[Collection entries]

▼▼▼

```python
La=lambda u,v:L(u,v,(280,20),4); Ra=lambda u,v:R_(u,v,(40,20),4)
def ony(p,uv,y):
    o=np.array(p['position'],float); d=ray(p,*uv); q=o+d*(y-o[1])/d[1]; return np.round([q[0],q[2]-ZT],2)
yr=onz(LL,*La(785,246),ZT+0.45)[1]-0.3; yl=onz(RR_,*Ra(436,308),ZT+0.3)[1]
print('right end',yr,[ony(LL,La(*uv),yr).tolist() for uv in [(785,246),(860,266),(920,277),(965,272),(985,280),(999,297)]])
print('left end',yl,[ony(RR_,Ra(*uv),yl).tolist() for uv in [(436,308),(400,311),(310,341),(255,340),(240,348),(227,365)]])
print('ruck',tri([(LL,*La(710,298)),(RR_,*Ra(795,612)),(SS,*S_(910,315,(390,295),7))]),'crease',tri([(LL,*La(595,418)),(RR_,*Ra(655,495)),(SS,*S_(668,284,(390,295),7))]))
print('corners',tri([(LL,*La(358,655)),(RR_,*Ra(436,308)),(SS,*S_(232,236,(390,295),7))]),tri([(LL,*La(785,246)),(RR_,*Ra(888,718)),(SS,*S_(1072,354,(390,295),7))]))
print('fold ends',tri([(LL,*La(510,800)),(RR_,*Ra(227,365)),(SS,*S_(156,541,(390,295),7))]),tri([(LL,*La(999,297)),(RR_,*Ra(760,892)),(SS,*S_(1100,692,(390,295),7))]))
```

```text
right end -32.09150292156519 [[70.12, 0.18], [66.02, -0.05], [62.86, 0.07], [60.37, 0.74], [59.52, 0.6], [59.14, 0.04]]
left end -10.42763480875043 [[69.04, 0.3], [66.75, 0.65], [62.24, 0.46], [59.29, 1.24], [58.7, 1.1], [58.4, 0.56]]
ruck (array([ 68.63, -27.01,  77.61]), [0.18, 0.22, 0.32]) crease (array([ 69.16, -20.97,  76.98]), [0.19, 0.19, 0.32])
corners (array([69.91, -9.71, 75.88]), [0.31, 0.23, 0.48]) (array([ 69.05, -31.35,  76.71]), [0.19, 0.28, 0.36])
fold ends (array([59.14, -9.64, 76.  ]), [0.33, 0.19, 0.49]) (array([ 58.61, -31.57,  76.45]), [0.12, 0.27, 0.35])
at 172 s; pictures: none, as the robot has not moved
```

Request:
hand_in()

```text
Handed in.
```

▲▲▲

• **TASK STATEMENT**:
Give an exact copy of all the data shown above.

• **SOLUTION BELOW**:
```python
La=lambda u,v:L(u,v,(280,20),4); Ra=lambda u,v:R_(u,v,(40,20),4)
def ony(p,uv,y):
    o=np.array(p['position'],float); d=ray(p,*uv); q=o+d*(y-o[1])/d[1]; return np.round([q[0],q[2]-ZT],2)
yr=onz(LL,*La(785,246),ZT+0.45)[1]-0.3; yl=onz(RR_,*Ra(436,308),ZT+0.3)[1]
print('right end',yr,[ony(LL,La(*uv),yr).tolist() for uv in [(785,246),(860,266),(920,277),(965,272),(985,280),(999,297)]])
print('left end',yl,[ony(RR_,Ra(*uv),yl).tolist() for uv in [(436,308),(400,311),(310,341),(255,340),(240,348),(227,365)]])
print('ruck',tri([(LL,*La(710,298)),(RR_,*Ra(795,612)),(SS,*S_(910,315,(390,295),7))]),'crease',tri([(LL,*La(595,418)),(RR_,*Ra(655,495)),(SS,*S_(668,284,(390,295),7))]))
print('corners',tri([(LL,*La(358,655)),(RR_,*Ra(436,308)),(SS,*S_(232,236,(390,295),7))]),tri([(LL,*La(785,246)),(RR_,*Ra(888,718)),(SS,*S_(1072,354,(390,295),7))]))
print('fold ends',tri([(LL,*La(510,800)),(RR_,*Ra(227,365)),(SS,*S_(156,541,(390,295),7))]),tri([(LL,*La(999,297)),(RR_,*Ra(760,892)),(SS,*S_(1100,692,(390,295),7))]))
```

```text
right end -32.09150292156519 [[70.12, 0.18], [66.02, -0.05], [62.86, 0.07], [60.37, 0.74], [59.52, 0.6], [59.14, 0.04]]
left end -10.42763480875043 [[69.04, 0.3], [66.75, 0.65], [62.24, 0.46], [59.29, 1.24], [58.7, 1.1], [58.4, 0.56]]
ruck (array([ 68.63, -27.01,  77.61]), [0.18, 0.22, 0.32]) crease (array([ 69.16, -20.97,  76.98]), [0.19, 0.19, 0.32])
corners (array([69.91, -9.71, 75.88]), [0.31, 0.23, 0.48]) (array([ 69.05, -31.35,  76.71]), [0.19, 0.28, 0.36])
fold ends (array([59.14, -9.64, 76.  ]), [0.33, 0.19, 0.49]) (array([ 58.61, -31.57,  76.45]), [0.12, 0.27, 0.35])
at 172 s; pictures: none, as the robot has not moved
```

Request:
hand_in()

```text
Handed in.
```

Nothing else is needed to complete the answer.